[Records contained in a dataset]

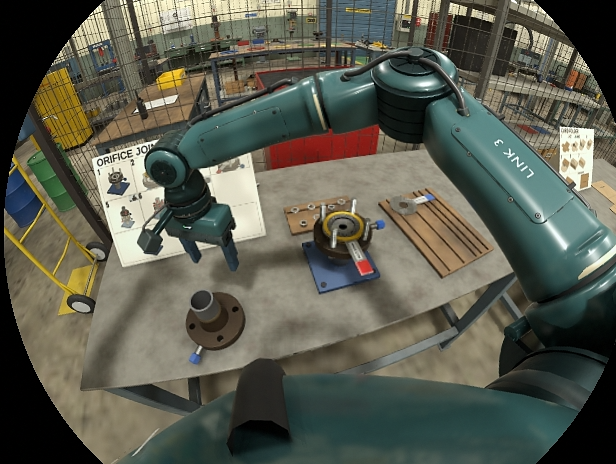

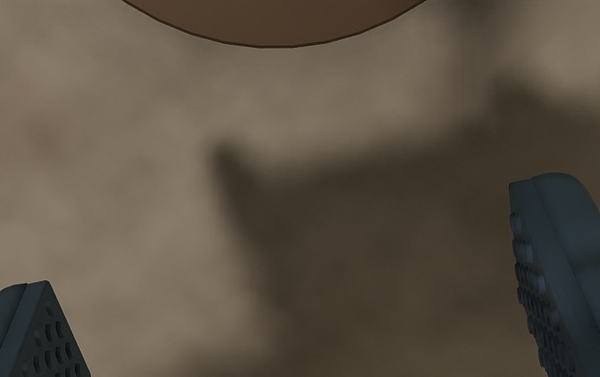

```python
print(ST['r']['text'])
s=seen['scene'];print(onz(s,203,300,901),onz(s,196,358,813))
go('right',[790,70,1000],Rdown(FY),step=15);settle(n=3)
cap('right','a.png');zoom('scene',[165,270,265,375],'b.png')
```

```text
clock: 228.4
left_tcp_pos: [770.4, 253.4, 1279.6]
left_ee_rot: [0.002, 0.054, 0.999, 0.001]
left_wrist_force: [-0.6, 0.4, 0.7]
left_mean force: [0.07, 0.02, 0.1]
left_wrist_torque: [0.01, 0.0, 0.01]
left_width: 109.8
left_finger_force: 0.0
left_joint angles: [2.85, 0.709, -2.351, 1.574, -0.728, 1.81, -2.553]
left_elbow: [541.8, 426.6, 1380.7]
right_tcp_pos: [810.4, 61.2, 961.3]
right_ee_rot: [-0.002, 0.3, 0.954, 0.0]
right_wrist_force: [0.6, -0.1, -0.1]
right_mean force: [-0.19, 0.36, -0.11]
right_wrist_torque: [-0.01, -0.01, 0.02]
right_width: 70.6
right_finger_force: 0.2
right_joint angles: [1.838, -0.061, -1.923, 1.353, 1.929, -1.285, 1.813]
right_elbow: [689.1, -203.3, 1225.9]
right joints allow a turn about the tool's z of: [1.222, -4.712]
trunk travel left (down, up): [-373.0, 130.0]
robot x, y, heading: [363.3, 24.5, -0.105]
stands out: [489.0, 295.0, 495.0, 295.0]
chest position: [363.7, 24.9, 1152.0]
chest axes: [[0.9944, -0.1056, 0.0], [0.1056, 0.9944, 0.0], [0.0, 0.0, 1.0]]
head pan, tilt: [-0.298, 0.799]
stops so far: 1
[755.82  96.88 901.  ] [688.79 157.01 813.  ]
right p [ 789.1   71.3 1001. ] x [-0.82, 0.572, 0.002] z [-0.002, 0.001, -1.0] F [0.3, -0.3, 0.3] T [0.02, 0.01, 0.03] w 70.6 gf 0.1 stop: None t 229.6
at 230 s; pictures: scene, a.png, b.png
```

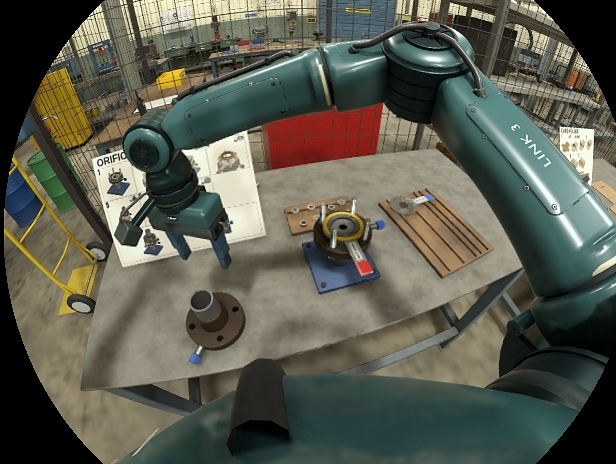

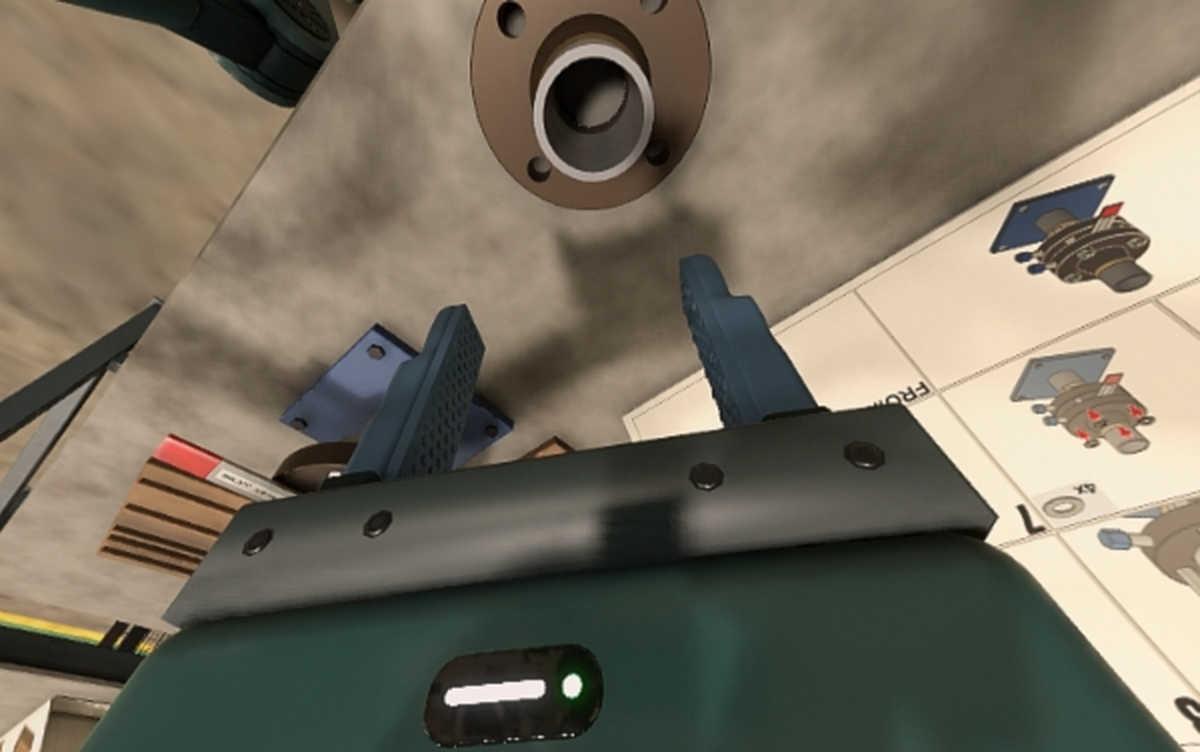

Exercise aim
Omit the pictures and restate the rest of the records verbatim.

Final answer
```python
print(ST['r']['text'])
s=seen['scene'];print(onz(s,203,300,901),onz(s,196,358,813))
go('right',[790,70,1000],Rdown(FY),step=15);settle(n=3)
cap('right','a.png');zoom('scene',[165,270,265,375],'b.png')
```

```text
clock: 228.4
left_tcp_pos: [770.4, 253.4, 1279.6]
left_ee_rot: [0.002, 0.054, 0.999, 0.001]
left_wrist_force: [-0.6, 0.4, 0.7]
left_mean force: [0.07, 0.02, 0.1]
left_wrist_torque: [0.01, 0.0, 0.01]
left_width: 109.8
left_finger_force: 0.0
left_joint angles: [2.85, 0.709, -2.351, 1.574, -0.728, 1.81, -2.553]
left_elbow: [541.8, 426.6, 1380.7]
right_tcp_pos: [810.4, 61.2, 961.3]
right_ee_rot: [-0.002, 0.3, 0.954, 0.0]
right_wrist_force: [0.6, -0.1, -0.1]
right_mean force: [-0.19, 0.36, -0.11]
right_wrist_torque: [-0.01, -0.01, 0.02]
right_width: 70.6
right_finger_force: 0.2
right_joint angles: [1.838, -0.061, -1.923, 1.353, 1.929, -1.285, 1.813]
right_elbow: [689.1, -203.3, 1225.9]
right joints allow a turn about the tool's z of: [1.222, -4.712]
trunk travel left (down, up): [-373.0, 130.0]
robot x, y, heading: [363.3, 24.5, -0.105]
stands out: [489.0, 295.0, 495.0, 295.0]
chest position: [363.7, 24.9, 1152.0]
chest axes: [[0.9944, -0.1056, 0.0], [0.1056, 0.9944, 0.0], [0.0, 0.0, 1.0]]
head pan, tilt: [-0.298, 0.799]
stops so far: 1
[755.82  96.88 901.  ] [688.79 157.01 813.  ]
right p [ 789.1   71.3 1001. ] x [-0.82, 0.572, 0.002] z [-0.002, 0.001, -1.0] F [0.3, -0.3, 0.3] T [0.02, 0.01, 0.03] w 70.6 gf 0.1 stop: None t 229.6
at 230 s; pictures: scene, a.png, b.png
```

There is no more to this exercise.